Two types of layered double-hydroxide (LDH) nanosheets with different cationic laminates were prepared to increase the early mechanical strength of cement to ensure the smooth progress of a cementing project. Different effects of nanosized MgAl-LDH and ZnAl-LDH on the mechanical properties of hardened cement were compared. Results showed that the compressive strength of the hardened cement modified with 0.1 wt % MgAl-LDH or 0.1 wt % ZnAl-LDH increased by 43.2% or 100.4%, respectively, compared to that of plain cement in a 3-day curing period. Meanwhile, the late compressive strength of cement with MgAl-LDH or ZnAl-LDH also increased.
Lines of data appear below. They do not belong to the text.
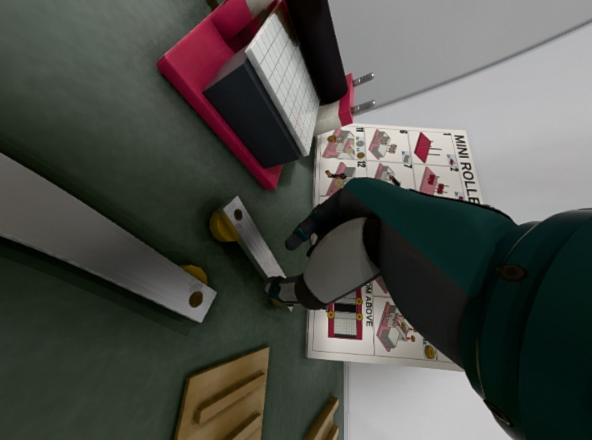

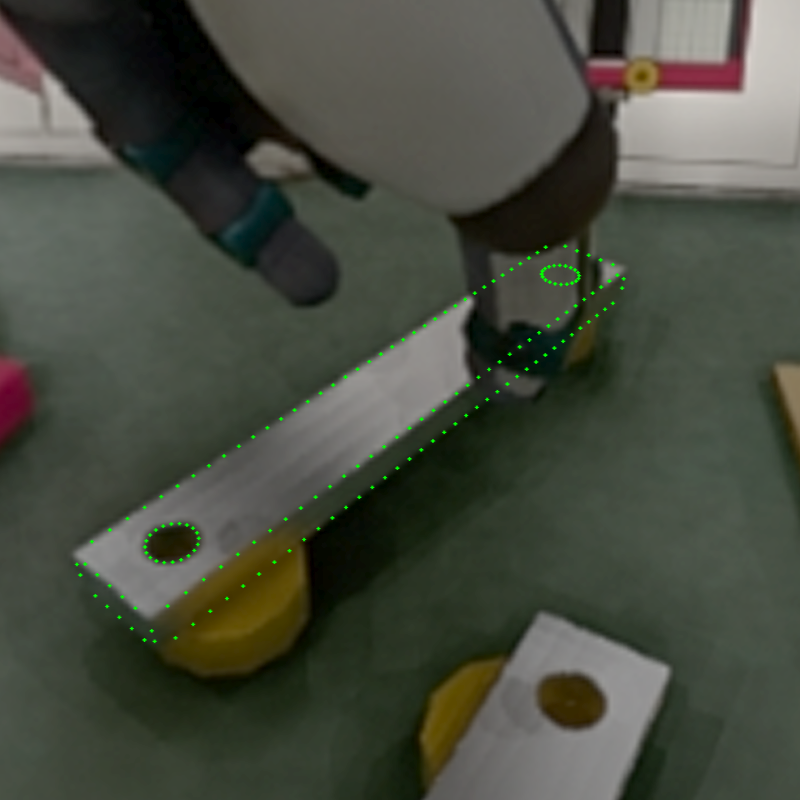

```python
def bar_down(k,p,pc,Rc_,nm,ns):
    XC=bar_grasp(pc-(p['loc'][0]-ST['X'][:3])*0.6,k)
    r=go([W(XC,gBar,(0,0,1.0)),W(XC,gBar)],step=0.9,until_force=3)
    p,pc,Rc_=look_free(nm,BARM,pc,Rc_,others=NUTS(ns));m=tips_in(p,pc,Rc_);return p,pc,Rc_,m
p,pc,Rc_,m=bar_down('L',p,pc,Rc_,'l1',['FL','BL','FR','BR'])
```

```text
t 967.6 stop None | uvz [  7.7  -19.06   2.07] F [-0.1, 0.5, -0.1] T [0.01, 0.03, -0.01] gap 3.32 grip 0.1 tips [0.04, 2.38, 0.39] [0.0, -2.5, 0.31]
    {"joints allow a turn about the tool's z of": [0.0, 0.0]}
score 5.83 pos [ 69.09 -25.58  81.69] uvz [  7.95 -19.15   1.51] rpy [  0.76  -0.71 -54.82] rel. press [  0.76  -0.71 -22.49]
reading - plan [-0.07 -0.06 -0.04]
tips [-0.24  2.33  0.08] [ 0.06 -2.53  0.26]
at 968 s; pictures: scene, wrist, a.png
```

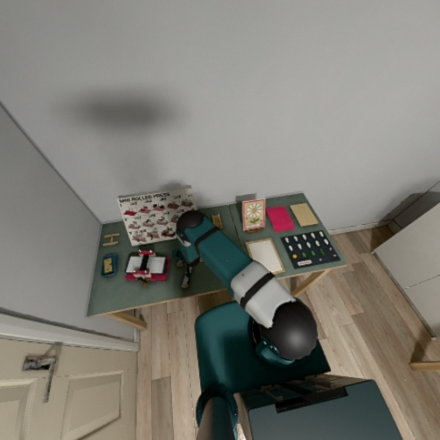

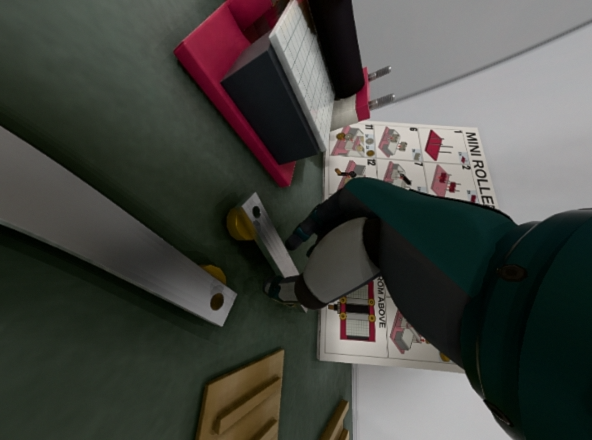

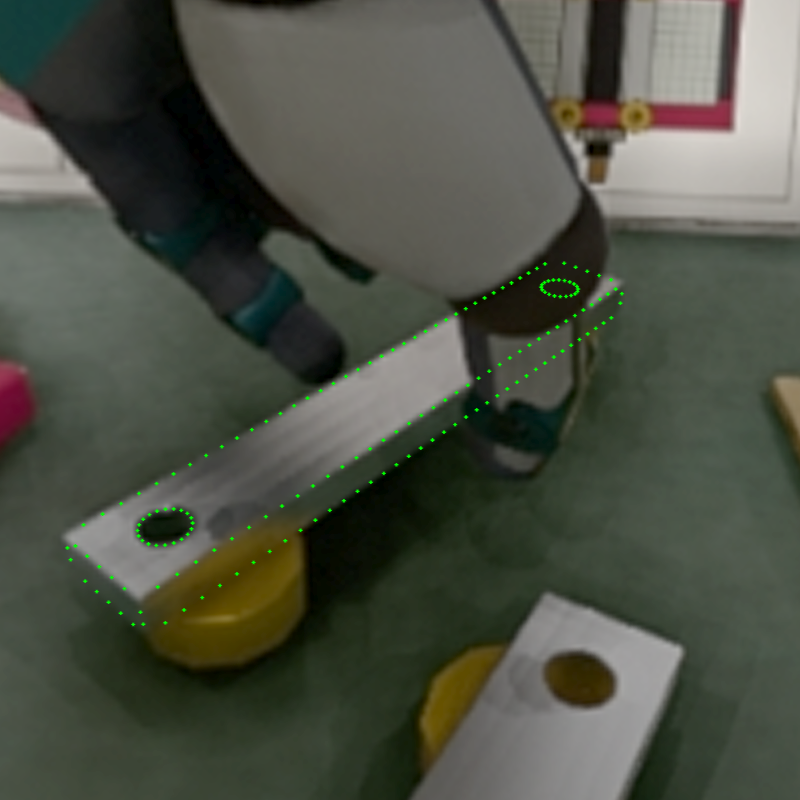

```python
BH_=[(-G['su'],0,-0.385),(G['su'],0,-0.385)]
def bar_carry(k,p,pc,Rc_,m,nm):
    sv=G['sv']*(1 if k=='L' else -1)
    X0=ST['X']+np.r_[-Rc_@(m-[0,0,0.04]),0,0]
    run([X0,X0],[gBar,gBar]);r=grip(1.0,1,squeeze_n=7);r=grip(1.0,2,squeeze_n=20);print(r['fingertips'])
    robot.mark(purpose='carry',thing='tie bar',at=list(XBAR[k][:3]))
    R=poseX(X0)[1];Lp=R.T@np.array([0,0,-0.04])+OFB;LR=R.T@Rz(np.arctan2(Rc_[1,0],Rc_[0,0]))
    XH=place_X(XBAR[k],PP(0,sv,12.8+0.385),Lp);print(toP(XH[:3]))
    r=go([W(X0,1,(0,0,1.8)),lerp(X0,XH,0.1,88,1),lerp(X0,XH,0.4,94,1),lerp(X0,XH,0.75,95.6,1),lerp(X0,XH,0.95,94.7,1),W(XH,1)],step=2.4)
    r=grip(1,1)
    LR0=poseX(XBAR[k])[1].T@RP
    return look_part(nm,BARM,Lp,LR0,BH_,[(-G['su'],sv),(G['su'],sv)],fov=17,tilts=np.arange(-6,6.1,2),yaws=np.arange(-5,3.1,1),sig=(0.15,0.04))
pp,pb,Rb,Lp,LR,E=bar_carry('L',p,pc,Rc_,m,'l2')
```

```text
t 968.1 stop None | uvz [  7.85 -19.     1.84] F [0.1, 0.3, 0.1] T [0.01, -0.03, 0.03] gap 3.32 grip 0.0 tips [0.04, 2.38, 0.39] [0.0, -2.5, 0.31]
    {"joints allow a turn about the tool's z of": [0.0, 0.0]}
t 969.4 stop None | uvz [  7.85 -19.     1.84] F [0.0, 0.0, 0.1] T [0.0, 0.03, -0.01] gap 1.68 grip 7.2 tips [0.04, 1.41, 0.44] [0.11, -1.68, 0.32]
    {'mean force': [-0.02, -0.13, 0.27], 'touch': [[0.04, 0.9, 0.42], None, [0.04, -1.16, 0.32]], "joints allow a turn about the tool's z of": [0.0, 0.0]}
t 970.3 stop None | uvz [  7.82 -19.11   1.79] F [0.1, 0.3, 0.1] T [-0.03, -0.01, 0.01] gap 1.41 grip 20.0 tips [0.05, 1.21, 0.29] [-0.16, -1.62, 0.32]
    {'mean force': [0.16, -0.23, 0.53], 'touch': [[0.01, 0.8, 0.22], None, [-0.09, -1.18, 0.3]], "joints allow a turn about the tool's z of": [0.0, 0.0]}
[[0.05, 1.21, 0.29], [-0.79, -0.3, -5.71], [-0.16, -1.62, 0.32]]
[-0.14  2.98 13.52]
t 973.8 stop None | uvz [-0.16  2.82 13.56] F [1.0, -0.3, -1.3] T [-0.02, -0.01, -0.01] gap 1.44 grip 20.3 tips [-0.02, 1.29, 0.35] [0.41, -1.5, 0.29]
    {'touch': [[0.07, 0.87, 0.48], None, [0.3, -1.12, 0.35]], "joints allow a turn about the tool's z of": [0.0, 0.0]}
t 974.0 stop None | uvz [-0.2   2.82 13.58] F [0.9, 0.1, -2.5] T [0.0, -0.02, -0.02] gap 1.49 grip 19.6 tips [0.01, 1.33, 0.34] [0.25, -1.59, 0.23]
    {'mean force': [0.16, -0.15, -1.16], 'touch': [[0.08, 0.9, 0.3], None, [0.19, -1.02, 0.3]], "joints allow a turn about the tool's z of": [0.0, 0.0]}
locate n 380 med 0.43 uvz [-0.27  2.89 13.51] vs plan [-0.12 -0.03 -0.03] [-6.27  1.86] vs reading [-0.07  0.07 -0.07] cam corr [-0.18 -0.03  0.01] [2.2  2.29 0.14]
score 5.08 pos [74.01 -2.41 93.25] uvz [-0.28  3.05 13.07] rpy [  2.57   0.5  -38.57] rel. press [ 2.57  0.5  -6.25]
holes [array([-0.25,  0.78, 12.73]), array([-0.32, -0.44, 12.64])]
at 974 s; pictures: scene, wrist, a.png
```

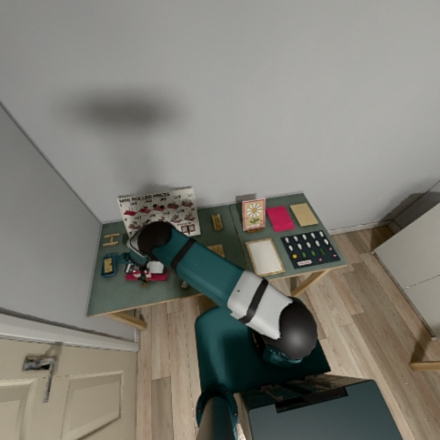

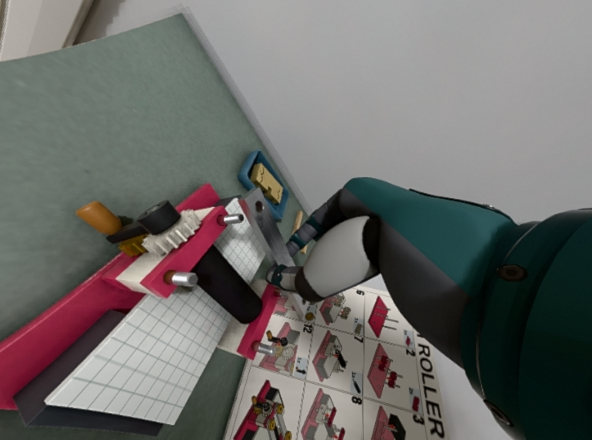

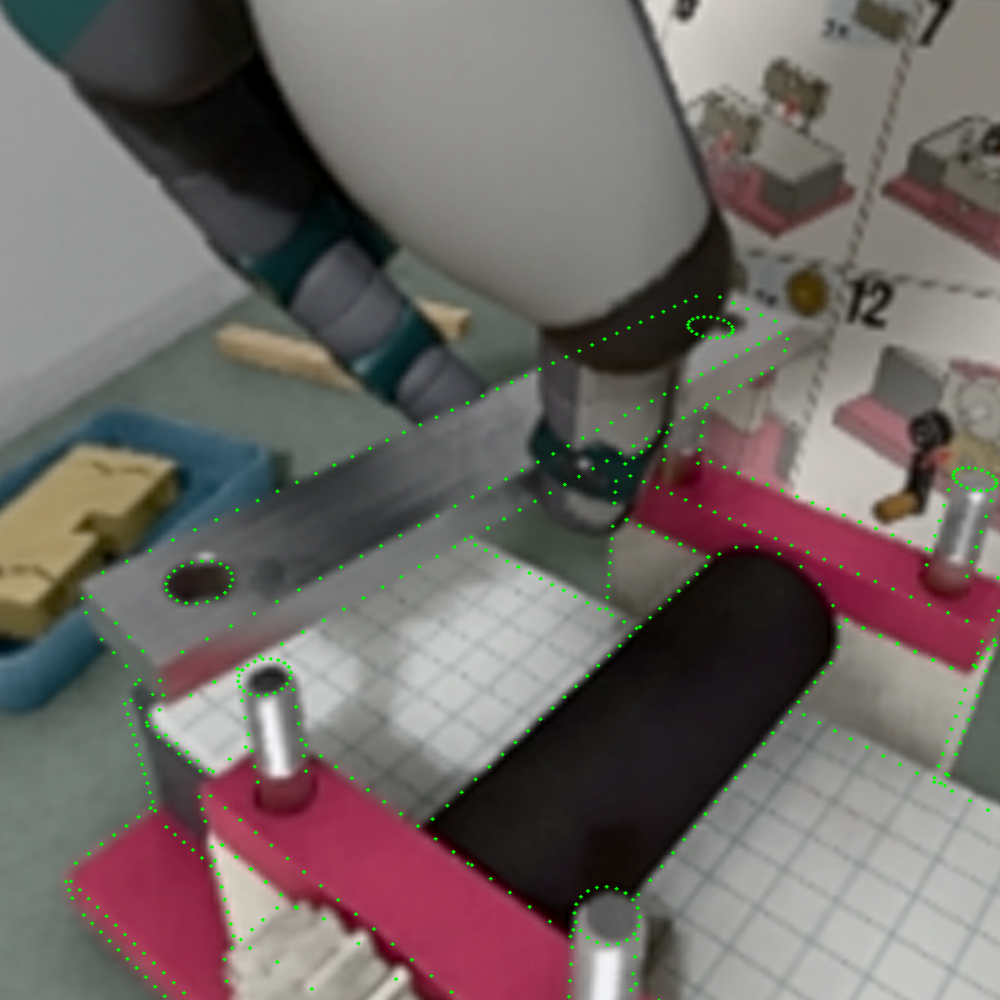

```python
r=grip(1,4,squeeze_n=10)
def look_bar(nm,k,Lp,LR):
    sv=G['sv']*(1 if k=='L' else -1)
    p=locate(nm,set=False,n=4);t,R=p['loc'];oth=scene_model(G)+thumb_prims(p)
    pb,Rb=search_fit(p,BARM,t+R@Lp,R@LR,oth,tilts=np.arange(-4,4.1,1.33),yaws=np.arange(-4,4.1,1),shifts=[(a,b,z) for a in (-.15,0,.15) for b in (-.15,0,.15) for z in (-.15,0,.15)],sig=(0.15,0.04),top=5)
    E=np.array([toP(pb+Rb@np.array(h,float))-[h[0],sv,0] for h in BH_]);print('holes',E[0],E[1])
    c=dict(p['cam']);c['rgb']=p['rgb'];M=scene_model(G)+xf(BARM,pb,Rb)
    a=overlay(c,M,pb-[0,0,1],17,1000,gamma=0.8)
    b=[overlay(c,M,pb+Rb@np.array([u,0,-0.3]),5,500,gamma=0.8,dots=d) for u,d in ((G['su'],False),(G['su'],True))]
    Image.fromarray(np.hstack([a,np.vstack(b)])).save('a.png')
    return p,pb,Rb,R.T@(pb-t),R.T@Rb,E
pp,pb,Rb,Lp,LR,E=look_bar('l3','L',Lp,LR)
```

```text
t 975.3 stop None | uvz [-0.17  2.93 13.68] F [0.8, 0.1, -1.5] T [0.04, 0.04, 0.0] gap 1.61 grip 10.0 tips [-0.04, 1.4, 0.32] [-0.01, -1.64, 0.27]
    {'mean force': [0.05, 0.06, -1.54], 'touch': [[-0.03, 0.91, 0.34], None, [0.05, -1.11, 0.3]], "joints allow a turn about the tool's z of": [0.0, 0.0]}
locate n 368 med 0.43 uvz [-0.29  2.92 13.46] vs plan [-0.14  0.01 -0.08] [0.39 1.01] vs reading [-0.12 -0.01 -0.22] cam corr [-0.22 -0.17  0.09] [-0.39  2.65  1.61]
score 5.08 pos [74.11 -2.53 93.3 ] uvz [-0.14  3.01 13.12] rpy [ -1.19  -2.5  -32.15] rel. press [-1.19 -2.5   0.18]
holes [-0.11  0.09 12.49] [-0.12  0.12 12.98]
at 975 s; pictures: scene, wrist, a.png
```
The reinforcing mechanism of LDH was analyzed via scanning electron microscopy (SEM), X-ray diffraction, Raman spectroscopy, and Si-29 magic-angle spinning nuclear magnetic resonance (MAS NMR) spectroscopy. Results indicate that MgAl-LDH and ZnAl-LDH exhibit nanoscale lamellar structures. ZnAl-LDH improved the hydration degree of cement because of its smaller size than MgAl-LDH, resulting in a higher compressive strength of cement composites. Calcium silicate hydrate (CSH) is a key factor affecting the early compressive strength of cement. It was synthesized using the coprecipitation method, and the effect of LDH on CSH was determined. The morphology results and the structure determined via SEM and Si-29 MAS NMR spectroscopy indicated that LDH was responsible for a closer arrangement of the CSH. When ZnAl-LDH was added, CSH was found to be fibrous, the platelets were observed to be smaller, and CSH was more closely packed with smaller pores. Additionally, the mean chain length of CSH containing ZnAl-LDH showed a maximum value, verifying that the introduction of LDH in cement increased the chain length of CSH.